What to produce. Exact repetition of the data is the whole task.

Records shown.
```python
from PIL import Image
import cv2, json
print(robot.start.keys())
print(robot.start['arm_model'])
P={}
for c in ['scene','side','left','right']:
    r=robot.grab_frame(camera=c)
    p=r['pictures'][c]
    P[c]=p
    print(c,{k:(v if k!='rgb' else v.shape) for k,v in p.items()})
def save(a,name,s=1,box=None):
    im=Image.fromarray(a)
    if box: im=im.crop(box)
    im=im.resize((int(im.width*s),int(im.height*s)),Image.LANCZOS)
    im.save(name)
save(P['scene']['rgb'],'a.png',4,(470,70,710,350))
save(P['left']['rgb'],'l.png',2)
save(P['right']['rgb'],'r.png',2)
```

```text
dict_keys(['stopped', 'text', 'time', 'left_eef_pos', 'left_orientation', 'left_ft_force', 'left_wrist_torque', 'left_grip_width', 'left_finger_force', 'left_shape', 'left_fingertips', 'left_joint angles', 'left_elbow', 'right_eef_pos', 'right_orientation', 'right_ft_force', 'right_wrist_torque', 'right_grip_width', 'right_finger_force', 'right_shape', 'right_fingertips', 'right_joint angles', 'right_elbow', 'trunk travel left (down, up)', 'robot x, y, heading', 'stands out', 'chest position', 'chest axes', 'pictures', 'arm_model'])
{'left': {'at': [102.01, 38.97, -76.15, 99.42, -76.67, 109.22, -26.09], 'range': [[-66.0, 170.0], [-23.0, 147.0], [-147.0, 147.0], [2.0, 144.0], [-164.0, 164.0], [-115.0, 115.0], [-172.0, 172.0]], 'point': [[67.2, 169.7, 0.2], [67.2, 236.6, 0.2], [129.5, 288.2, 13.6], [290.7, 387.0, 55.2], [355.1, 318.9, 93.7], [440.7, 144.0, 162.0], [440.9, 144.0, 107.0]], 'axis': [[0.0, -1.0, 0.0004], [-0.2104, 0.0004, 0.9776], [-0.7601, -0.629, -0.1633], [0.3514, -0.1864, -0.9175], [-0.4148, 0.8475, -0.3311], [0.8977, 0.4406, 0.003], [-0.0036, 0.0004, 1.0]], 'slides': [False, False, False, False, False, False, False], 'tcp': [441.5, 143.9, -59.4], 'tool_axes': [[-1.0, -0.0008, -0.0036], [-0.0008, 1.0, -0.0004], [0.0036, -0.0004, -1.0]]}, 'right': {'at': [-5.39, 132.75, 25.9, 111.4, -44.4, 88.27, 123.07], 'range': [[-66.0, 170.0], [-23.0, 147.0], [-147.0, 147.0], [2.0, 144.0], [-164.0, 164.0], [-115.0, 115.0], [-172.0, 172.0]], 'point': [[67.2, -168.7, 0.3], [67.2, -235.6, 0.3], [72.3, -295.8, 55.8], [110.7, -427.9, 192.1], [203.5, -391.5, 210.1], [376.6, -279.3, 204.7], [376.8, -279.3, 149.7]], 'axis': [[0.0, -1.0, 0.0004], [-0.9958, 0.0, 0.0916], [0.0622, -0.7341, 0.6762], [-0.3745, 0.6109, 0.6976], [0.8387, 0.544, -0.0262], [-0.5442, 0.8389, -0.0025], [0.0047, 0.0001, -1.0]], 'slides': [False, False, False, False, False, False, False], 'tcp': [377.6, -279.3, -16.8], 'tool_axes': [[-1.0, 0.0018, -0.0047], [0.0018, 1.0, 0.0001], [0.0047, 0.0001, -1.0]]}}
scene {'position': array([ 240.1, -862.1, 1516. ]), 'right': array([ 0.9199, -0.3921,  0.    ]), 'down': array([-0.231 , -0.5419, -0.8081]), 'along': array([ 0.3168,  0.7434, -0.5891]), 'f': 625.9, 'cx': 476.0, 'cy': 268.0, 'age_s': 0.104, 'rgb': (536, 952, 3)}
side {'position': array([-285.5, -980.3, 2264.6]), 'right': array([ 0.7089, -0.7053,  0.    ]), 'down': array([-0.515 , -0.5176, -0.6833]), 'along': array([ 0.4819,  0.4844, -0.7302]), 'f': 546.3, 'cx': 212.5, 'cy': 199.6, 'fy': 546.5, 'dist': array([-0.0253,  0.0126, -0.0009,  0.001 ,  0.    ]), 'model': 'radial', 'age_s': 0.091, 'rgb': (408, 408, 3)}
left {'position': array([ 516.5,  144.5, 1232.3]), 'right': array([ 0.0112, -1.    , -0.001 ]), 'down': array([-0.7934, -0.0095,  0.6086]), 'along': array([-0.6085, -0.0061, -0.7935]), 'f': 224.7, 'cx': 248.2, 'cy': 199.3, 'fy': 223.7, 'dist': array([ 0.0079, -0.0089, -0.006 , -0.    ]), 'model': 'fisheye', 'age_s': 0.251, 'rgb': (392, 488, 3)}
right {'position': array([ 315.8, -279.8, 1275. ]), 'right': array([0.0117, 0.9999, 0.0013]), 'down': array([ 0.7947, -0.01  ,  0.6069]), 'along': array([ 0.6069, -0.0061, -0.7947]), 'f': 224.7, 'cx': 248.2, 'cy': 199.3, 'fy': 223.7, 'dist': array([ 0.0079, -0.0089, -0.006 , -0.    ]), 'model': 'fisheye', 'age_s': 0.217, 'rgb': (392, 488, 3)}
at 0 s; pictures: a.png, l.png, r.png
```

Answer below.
```python
from PIL import Image
import cv2, json
print(robot.start.keys())
print(robot.start['arm_model'])
P={}
for c in ['scene','side','left','right']:
    r=robot.grab_frame(camera=c)
    p=r['pictures'][c]
    P[c]=p
    print(c,{k:(v if k!='rgb' else v.shape) for k,v in p.items()})
def save(a,name,s=1,box=None):
    im=Image.fromarray(a)
    if box: im=im.crop(box)
    im=im.resize((int(im.width*s),int(im.height*s)),Image.LANCZOS)
    im.save(name)
save(P['scene']['rgb'],'a.png',4,(470,70,710,350))
save(P['left']['rgb'],'l.png',2)
save(P['right']['rgb'],'r.png',2)
```

```text
dict_keys(['stopped', 'text', 'time', 'left_eef_pos', 'left_orientation', 'left_ft_force', 'left_wrist_torque', 'left_grip_width', 'left_finger_force', 'left_shape', 'left_fingertips', 'left_joint angles', 'left_elbow', 'right_eef_pos', 'right_orientation', 'right_ft_force', 'right_wrist_torque', 'right_grip_width', 'right_finger_force', 'right_shape', 'right_fingertips', 'right_joint angles', 'right_elbow', 'trunk travel left (down, up)', 'robot x, y, heading', 'stands out', 'chest position', 'chest axes', 'pictures', 'arm_model'])
{'left': {'at': [102.01, 38.97, -76.15, 99.42, -76.67, 109.22, -26.09], 'range': [[-66.0, 170.0], [-23.0, 147.0], [-147.0, 147.0], [2.0, 144.0], [-164.0, 164.0], [-115.0, 115.0], [-172.0, 172.0]], 'point': [[67.2, 169.7, 0.2], [67.2, 236.6, 0.2], [129.5, 288.2, 13.6], [290.7, 387.0, 55.2], [355.1, 318.9, 93.7], [440.7, 144.0, 162.0], [440.9, 144.0, 107.0]], 'axis': [[0.0, -1.0, 0.0004], [-0.2104, 0.0004, 0.9776], [-0.7601, -0.629, -0.1633], [0.3514, -0.1864, -0.9175], [-0.4148, 0.8475, -0.3311], [0.8977, 0.4406, 0.003], [-0.0036, 0.0004, 1.0]], 'slides': [False, False, False, False, False, False, False], 'tcp': [441.5, 143.9, -59.4], 'tool_axes': [[-1.0, -0.0008, -0.0036], [-0.0008, 1.0, -0.0004], [0.0036, -0.0004, -1.0]]}, 'right': {'at': [-5.39, 132.75, 25.9, 111.4, -44.4, 88.27, 123.07], 'range': [[-66.0, 170.0], [-23.0, 147.0], [-147.0, 147.0], [2.0, 144.0], [-164.0, 164.0], [-115.0, 115.0], [-172.0, 172.0]], 'point': [[67.2, -168.7, 0.3], [67.2, -235.6, 0.3], [72.3, -295.8, 55.8], [110.7, -427.9, 192.1], [203.5, -391.5, 210.1], [376.6, -279.3, 204.7], [376.8, -279.3, 149.7]], 'axis': [[0.0, -1.0, 0.0004], [-0.9958, 0.0, 0.0916], [0.0622, -0.7341, 0.6762], [-0.3745, 0.6109, 0.6976], [0.8387, 0.544, -0.0262], [-0.5442, 0.8389, -0.0025], [0.0047, 0.0001, -1.0]], 'slides': [False, False, False, False, False, False, False], 'tcp': [377.6, -279.3, -16.8], 'tool_axes': [[-1.0, 0.0018, -0.0047], [0.0018, 1.0, 0.0001], [0.0047, 0.0001, -1.0]]}}
scene {'position': array([ 240.1, -862.1, 1516. ]), 'right': array([ 0.9199, -0.3921,  0.    ]), 'down': array([-0.231 , -0.5419, -0.8081]), 'along': array([ 0.3168,  0.7434, -0.5891]), 'f': 625.9, 'cx': 476.0, 'cy': 268.0, 'age_s': 0.104, 'rgb': (536, 952, 3)}
side {'position': array([-285.5, -980.3, 2264.6]), 'right': array([ 0.7089, -0.7053,  0.    ]), 'down': array([-0.515 , -0.5176, -0.6833]), 'along': array([ 0.4819,  0.4844, -0.7302]), 'f': 546.3, 'cx': 212.5, 'cy': 199.6, 'fy': 546.5, 'dist': array([-0.0253,  0.0126, -0.0009,  0.001 ,  0.    ]), 'model': 'radial', 'age_s': 0.091, 'rgb': (408, 408, 3)}
left {'position': array([ 516.5,  144.5, 1232.3]), 'right': array([ 0.0112, -1.    , -0.001 ]), 'down': array([-0.7934, -0.0095,  0.6086]), 'along': array([-0.6085, -0.0061, -0.7935]), 'f': 224.7, 'cx': 248.2, 'cy': 199.3, 'fy': 223.7, 'dist': array([ 0.0079, -0.0089, -0.006 , -0.    ]), 'model': 'fisheye', 'age_s': 0.251, 'rgb': (392, 488, 3)}
right {'position': array([ 315.8, -279.8, 1275. ]), 'right': array([0.0117, 0.9999, 0.0013]), 'down': array([ 0.7947, -0.01  ,  0.6069]), 'along': array([ 0.6069, -0.0061, -0.7947]), 'f': 224.7, 'cx': 248.2, 'cy': 199.3, 'fy': 223.7, 'dist': array([ 0.0079, -0.0089, -0.006 , -0.    ]), 'model': 'fisheye', 'age_s': 0.217, 'rgb': (392, 488, 3)}
at 0 s; pictures: a.png, l.png, r.png
```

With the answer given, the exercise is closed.